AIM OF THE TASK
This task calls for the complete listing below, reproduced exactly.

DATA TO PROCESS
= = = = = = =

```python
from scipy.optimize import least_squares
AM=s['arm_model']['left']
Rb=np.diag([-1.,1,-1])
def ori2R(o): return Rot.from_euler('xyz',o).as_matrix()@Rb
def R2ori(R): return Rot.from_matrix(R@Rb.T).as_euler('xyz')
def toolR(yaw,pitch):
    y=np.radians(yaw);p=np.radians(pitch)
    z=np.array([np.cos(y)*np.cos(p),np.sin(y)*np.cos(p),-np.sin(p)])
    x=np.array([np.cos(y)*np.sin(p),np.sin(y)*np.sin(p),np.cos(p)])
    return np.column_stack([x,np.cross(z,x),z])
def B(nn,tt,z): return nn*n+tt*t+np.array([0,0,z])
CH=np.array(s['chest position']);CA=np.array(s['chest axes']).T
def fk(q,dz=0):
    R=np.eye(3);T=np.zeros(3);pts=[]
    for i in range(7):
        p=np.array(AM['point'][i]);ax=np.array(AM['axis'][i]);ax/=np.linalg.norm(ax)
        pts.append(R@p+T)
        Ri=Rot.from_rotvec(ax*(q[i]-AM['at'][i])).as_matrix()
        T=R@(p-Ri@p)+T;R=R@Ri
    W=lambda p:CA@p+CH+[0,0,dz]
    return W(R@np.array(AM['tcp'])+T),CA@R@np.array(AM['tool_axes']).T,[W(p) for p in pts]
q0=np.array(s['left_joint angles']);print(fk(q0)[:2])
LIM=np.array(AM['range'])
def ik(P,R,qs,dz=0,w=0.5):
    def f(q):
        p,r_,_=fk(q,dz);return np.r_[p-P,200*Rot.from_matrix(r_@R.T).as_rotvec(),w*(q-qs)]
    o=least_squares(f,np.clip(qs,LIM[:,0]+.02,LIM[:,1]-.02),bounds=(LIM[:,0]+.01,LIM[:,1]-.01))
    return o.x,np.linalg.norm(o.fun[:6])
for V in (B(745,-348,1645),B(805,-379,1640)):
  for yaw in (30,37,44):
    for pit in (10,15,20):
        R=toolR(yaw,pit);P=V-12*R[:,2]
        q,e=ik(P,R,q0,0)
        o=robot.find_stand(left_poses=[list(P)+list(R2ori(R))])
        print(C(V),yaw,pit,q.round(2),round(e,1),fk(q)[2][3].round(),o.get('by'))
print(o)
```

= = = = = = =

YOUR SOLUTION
```python
from scipy.optimize import least_squares
AM=s['arm_model']['left']
Rb=np.diag([-1.,1,-1])
def ori2R(o): return Rot.from_euler('xyz',o).as_matrix()@Rb
def R2ori(R): return Rot.from_matrix(R@Rb.T).as_euler('xyz')
def toolR(yaw,pitch):
    y=np.radians(yaw);p=np.radians(pitch)
    z=np.array([np.cos(y)*np.cos(p),np.sin(y)*np.cos(p),-np.sin(p)])
    x=np.array([np.cos(y)*np.sin(p),np.sin(y)*np.sin(p),np.cos(p)])
    return np.column_stack([x,np.cross(z,x),z])
def B(nn,tt,z): return nn*n+tt*t+np.array([0,0,z])
CH=np.array(s['chest position']);CA=np.array(s['chest axes']).T
def fk(q,dz=0):
    R=np.eye(3);T=np.zeros(3);pts=[]
    for i in range(7):
        p=np.array(AM['point'][i]);ax=np.array(AM['axis'][i]);ax/=np.linalg.norm(ax)
        pts.append(R@p+T)
        Ri=Rot.from_rotvec(ax*(q[i]-AM['at'][i])).as_matrix()
        T=R@(p-Ri@p)+T;R=R@Ri
    W=lambda p:CA@p+CH+[0,0,dz]
    return W(R@np.array(AM['tcp'])+T),CA@R@np.array(AM['tool_axes']).T,[W(p) for p in pts]
q0=np.array(s['left_joint angles']);print(fk(q0)[:2])
LIM=np.array(AM['range'])
def ik(P,R,qs,dz=0,w=0.5):
    def f(q):
        p,r_,_=fk(q,dz);return np.r_[p-P,200*Rot.from_matrix(r_@R.T).as_rotvec(),w*(q-qs)]
    o=least_squares(f,np.clip(qs,LIM[:,0]+.02,LIM[:,1]-.02),bounds=(LIM[:,0]+.01,LIM[:,1]-.01))
    return o.x,np.linalg.norm(o.fun[:6])
for V in (B(745,-348,1645),B(805,-379,1640)):
  for yaw in (30,37,44):
    for pit in (10,15,20):
        R=toolR(yaw,pit);P=V-12*R[:,2]
        q,e=ik(P,R,q0,0)
        o=robot.find_stand(left_poses=[list(P)+list(R2ori(R))])
        print(C(V),yaw,pit,q.round(2),round(e,1),fk(q)[2][3].round(),o.get('by'))
print(o)
```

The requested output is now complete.